Seit dem 20.02.2007 sind die Ausführungsvorschriften über die Umsetzung des Schutzauftrages nach § 8a SGB VIII bei Kindeswohlgefährdung (AV-Kinderschutz) in Kraft. Als Bestandteil des Konzeptes "Netzwerk Kinderschutz" regeln sie die Aufgabensicherstellung der bezirklichen Jugendämter.

Das betrifft insbesondere:

- die Koordination Kinderschutz mit verbindlicher Erreichbarkeit und einheitlicher Rufnummer in den bezirklichen Jugendämtern
- feste Ansprechpartner zum Kinderschutz in den Regionen
- das Verfahren zur Aufnahme einer Kinderschutzmeldung und der Risikoabschätzung
- Vereinbarungen zur Zusammenarbeit zwischen Jugendhilfe, Polizei, Schule und Familiengerichten.

Als weiterer wichtiger Teil des Konzeptes wurde am 2. Mai 2007 die Hotline-Kinderschutz in Betrieb genommen.

Mit dem Konzept "Netzwerk Kinderschutz" soll ein soziales Frühwarnsystem mit einem verlässlichen MeIde- und Informationssystem insbesondere zwischen Jugendhilfe, Gesundheitswesen und Polizei etabliert werden. In den Bereichen Jugend und Gesundheit werden dafür im Haushalt 2007 Mittel in Höhe von 1,1 Mio. Euro eingesetzt. Davon sind 300.000 € für das Modellprojekt "Aufsuchende Elternhilfe" vorgesehen, das durch freie Träger umgesetzt wird.

4. Wie viele erfahrene Fachkräfte nach § 8a SGB VIII stehen hierfür in den einzelnen öffentlichen und den Beratungsstellen freier Träger und den Jugendämtern zur Verfügung, und verteilen sich diese auf die Bezirke bzw. die SoziaIräume?

Zu 4.: Spezielle Erhebungen zu erfahrenen Fachkräften nach § 8a SGB VIII werden nicht durchgeführt und sind auch nicht intendiert, da davon auszugehen ist, dass die Fachkräfte in den Beratungsstellen öffentlicher und freier Träger und insbesondere in den sozialpädagogischen Diensten der Jugendämter diese Aufgaben erfahren und professionell wahrnehmen.

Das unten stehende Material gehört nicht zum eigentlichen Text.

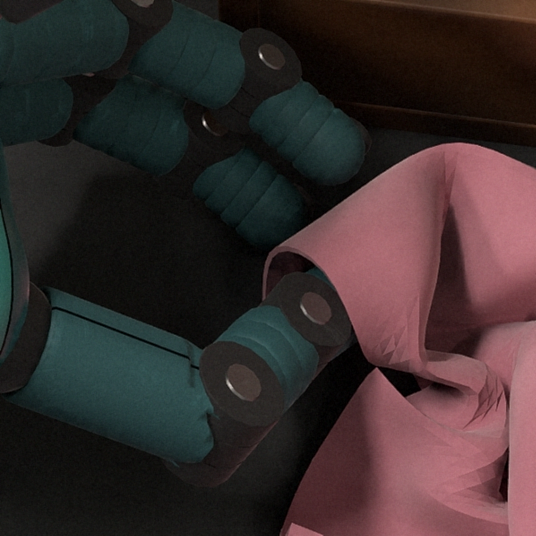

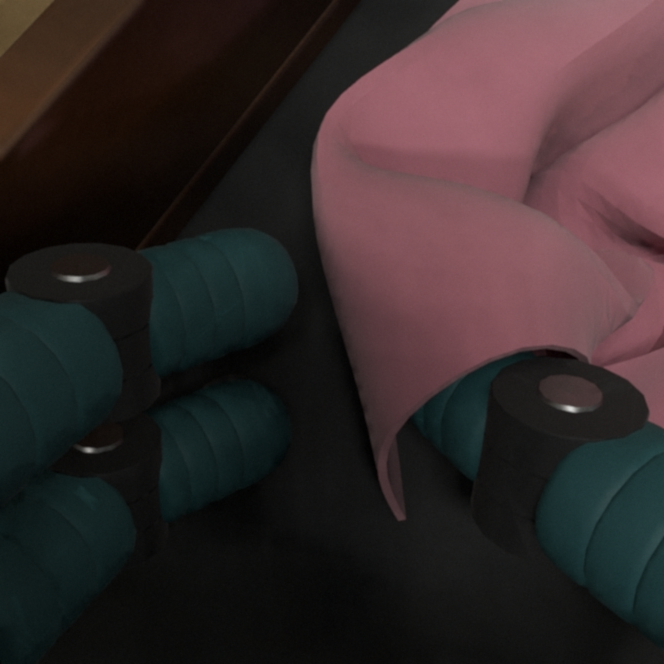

Daten zum Personal der Beratungsstellen in freier Trägerschaft sind der Bundesjugendhilfestatistik Teil III zu entnehmen, die bisher jedoch nur für das Jahr 2002 vorliegt, die Daten für 2006 werden derzeit ausgewertet.

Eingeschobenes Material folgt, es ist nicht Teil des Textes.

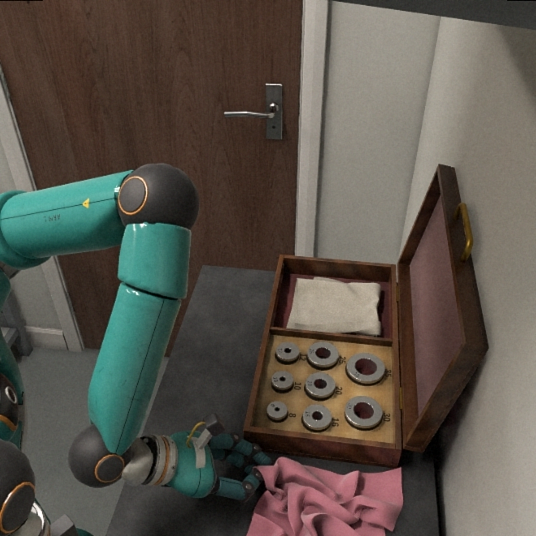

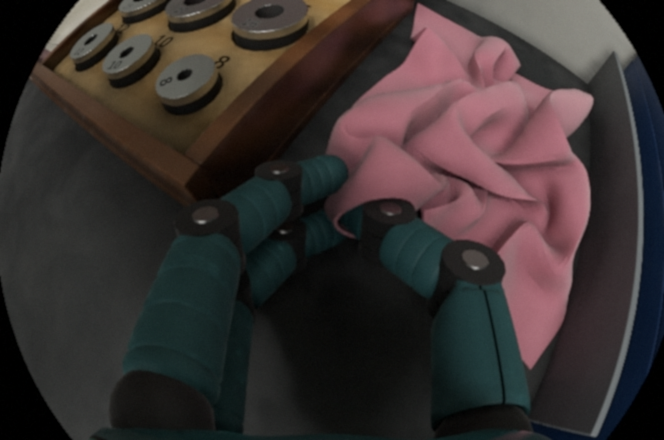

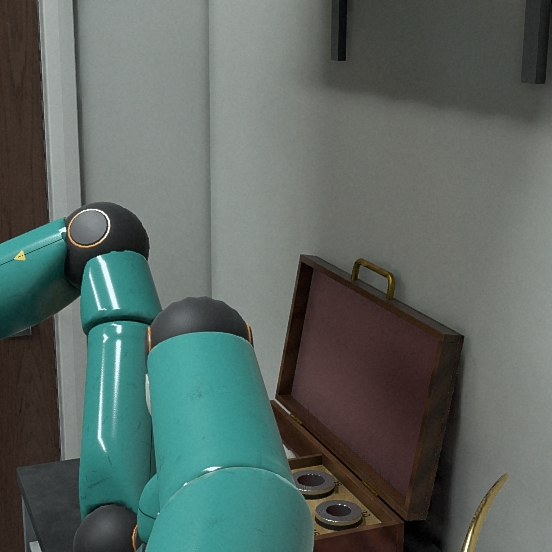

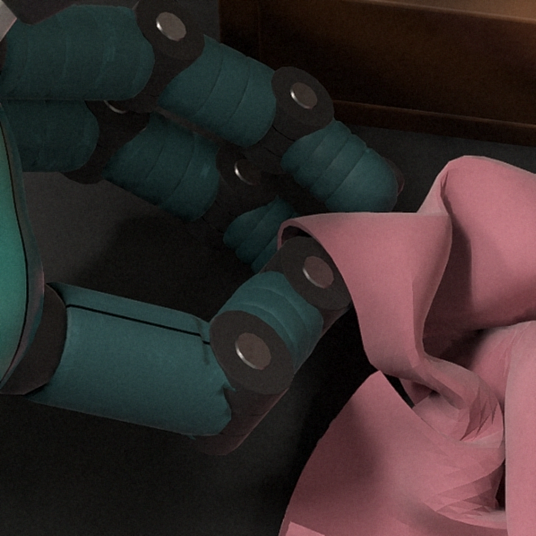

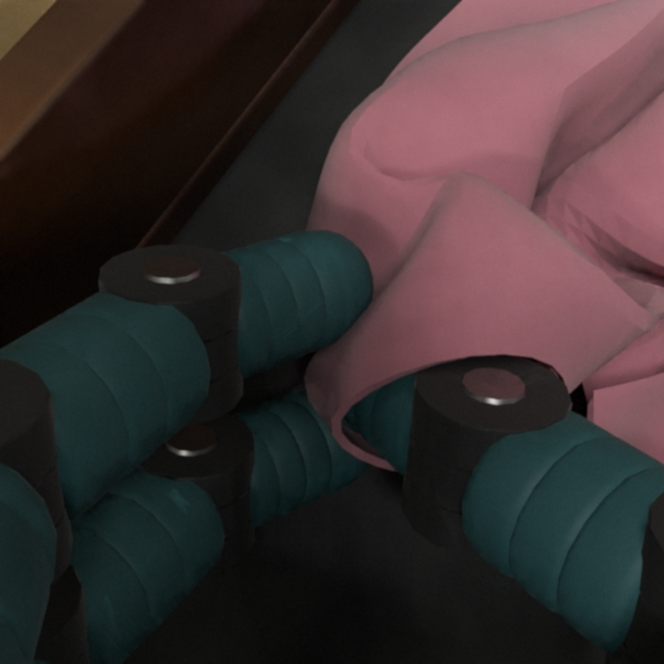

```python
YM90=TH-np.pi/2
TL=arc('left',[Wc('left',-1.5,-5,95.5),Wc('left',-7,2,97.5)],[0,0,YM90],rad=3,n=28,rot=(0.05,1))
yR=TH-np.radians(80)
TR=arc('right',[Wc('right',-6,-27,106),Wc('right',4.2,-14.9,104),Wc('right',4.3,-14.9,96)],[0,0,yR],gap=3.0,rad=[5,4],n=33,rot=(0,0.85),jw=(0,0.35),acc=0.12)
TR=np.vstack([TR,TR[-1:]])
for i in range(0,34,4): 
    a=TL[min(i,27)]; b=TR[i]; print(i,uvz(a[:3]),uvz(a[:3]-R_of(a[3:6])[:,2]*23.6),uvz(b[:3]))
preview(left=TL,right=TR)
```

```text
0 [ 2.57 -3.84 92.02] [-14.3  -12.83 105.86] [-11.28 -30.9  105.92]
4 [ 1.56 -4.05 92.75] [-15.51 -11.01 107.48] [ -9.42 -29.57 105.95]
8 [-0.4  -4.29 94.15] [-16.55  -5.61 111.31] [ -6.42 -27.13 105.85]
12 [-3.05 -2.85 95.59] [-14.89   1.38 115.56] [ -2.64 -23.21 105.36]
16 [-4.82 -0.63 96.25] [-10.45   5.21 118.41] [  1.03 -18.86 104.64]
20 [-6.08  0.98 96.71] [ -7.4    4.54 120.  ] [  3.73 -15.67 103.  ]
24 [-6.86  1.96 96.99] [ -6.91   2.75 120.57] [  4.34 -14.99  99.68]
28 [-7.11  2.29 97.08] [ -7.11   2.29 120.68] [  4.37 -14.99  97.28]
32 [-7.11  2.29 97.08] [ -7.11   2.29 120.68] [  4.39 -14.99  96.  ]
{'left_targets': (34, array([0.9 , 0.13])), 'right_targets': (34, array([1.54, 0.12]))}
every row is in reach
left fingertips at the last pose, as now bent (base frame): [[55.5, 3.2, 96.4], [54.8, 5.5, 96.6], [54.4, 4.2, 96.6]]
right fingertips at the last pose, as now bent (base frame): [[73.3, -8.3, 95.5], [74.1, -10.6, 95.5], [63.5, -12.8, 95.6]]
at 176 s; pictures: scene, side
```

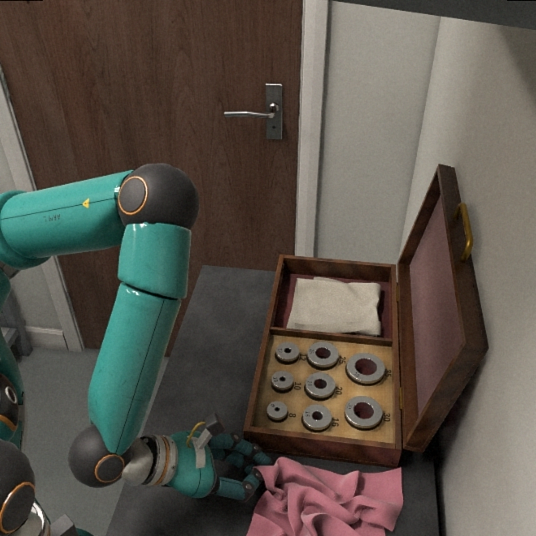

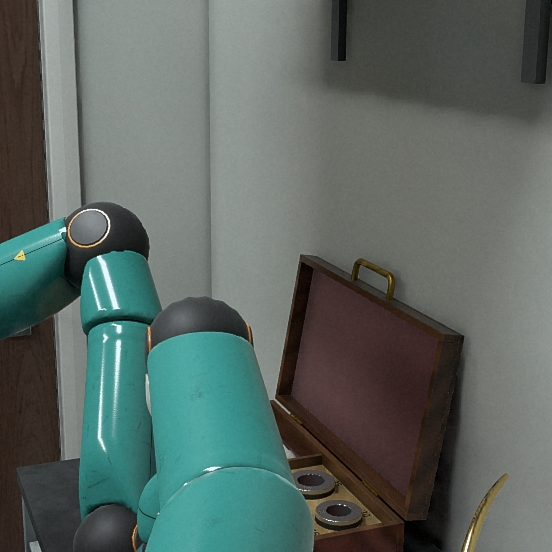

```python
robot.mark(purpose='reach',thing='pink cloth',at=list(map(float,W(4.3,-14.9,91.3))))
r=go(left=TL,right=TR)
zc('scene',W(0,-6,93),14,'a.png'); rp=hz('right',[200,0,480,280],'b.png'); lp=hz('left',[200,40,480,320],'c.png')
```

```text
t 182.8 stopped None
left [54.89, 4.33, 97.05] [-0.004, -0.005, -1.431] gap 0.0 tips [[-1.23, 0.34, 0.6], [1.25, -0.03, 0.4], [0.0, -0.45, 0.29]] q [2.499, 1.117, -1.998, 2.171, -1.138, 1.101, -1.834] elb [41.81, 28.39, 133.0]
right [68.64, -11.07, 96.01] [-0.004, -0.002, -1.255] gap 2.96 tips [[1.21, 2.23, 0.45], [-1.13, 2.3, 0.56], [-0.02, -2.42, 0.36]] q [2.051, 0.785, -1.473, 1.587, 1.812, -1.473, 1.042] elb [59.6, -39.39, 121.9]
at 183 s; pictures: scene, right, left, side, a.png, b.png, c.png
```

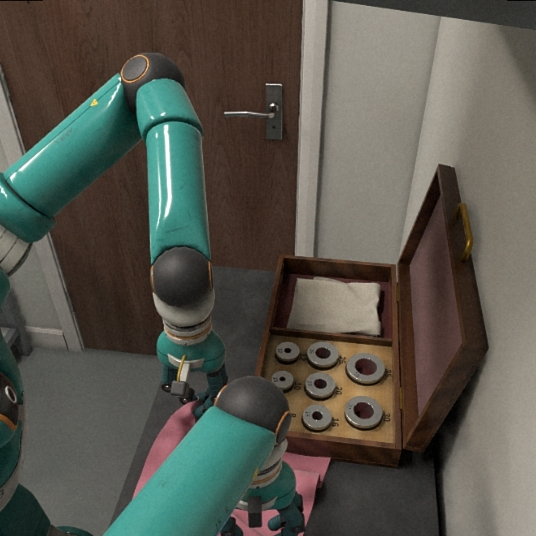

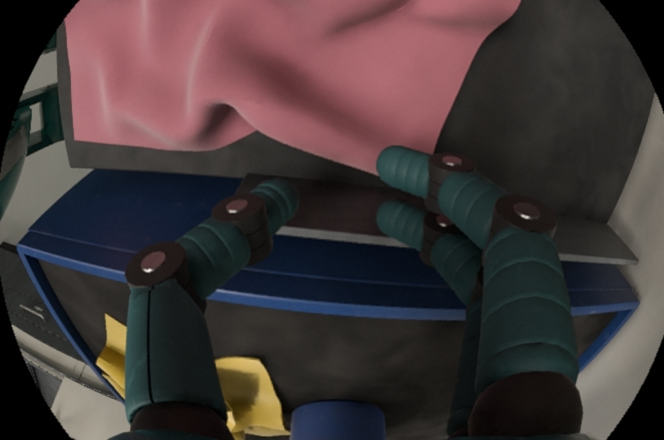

Nach der Erhebung zum Personal der Jugendämter (ohne nachgeordnete Einrichtungen) zum Stichtag 1.01.2007 verfügen die öffentlichen Erziehungs- und Familienberatungsstellen über 135,33 Stellen für sozialpädagogisches, psychologisches und therapeutisches Fachpersonal.

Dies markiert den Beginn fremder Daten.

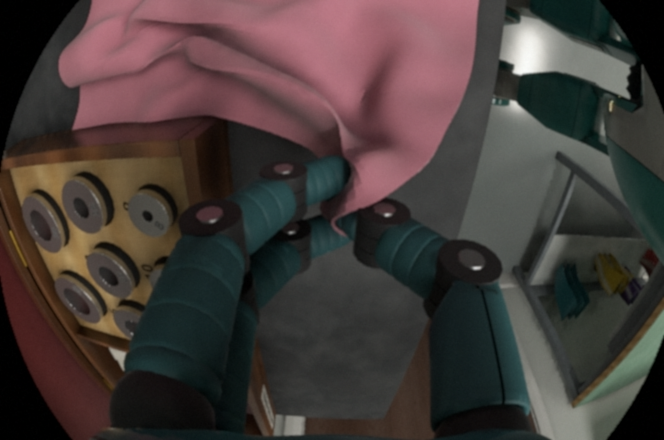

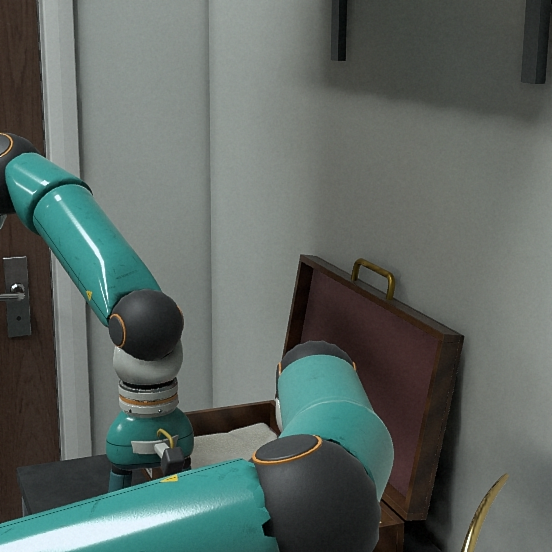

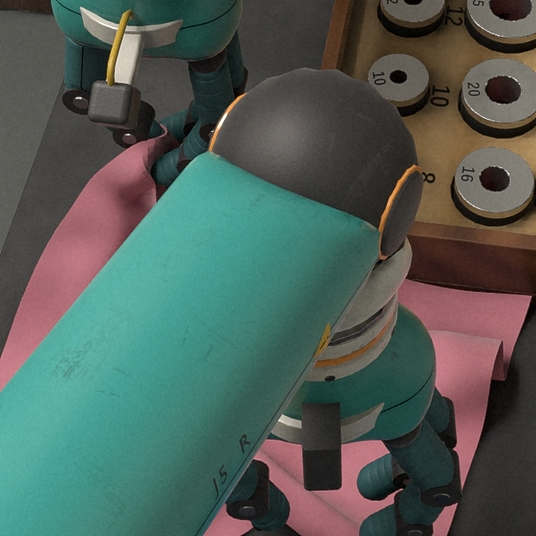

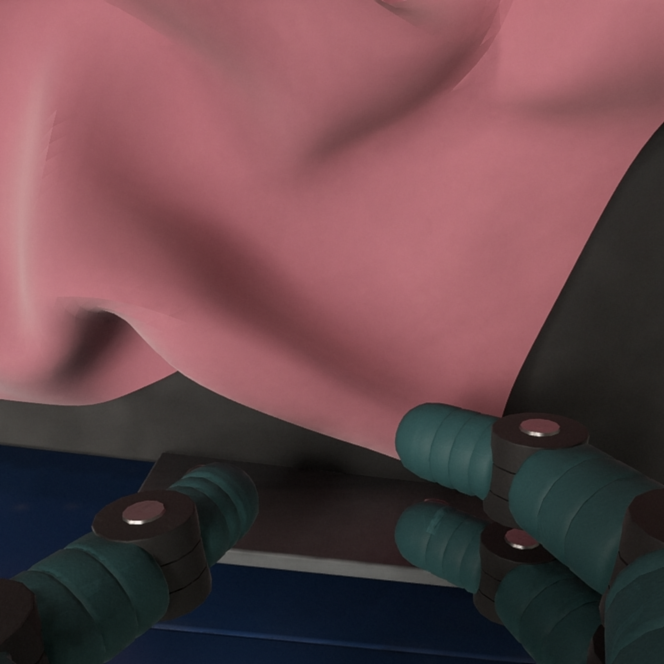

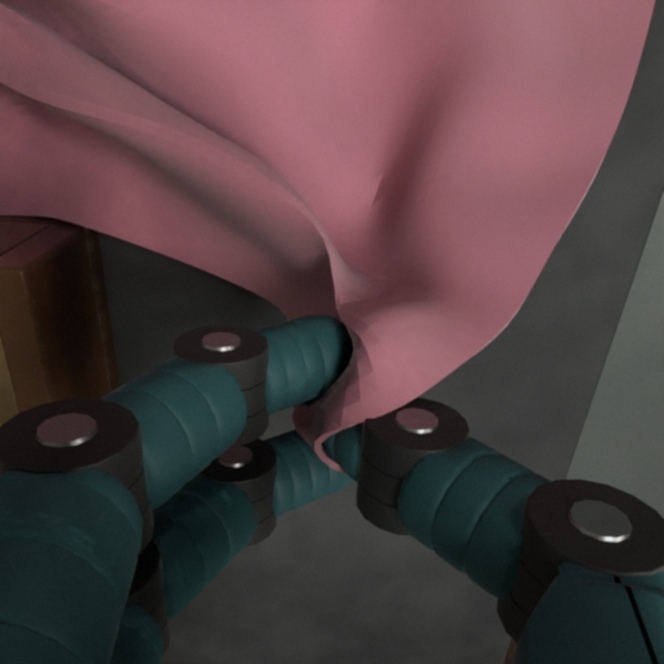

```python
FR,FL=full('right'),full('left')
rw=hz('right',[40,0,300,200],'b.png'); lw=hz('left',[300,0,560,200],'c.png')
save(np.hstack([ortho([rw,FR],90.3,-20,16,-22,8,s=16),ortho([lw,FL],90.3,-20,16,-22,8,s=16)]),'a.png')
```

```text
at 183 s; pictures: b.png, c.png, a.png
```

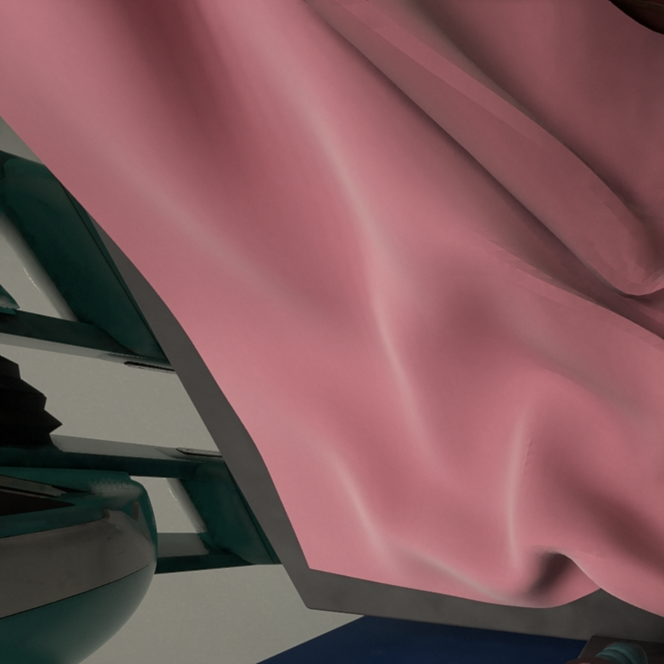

Nach aktuellen Auskünften der Bezirke werden Kinderschutzaufgaben im Umfang von ca. 300 Stellen in den Regionalen Sozialpädagogischen Diensten der Jugendämter wahrgenommen.

Durch den Reformprozess der Einführung und Weiterentwicklung der Sozialraumorientierung in der Berliner Jugendhilfe befinden sich die Jugendämter derzeit in umfassenden Umstrukturierungsprozessen; in einigen sind die Jugendhilfeangebote des Bezirks bereits regionalisiert, andere befinden sich auf dem Weg dorthin. Aussagen zu Zuordnungen einzelner Personen auf die Sozialräume sind daher nicht möglich.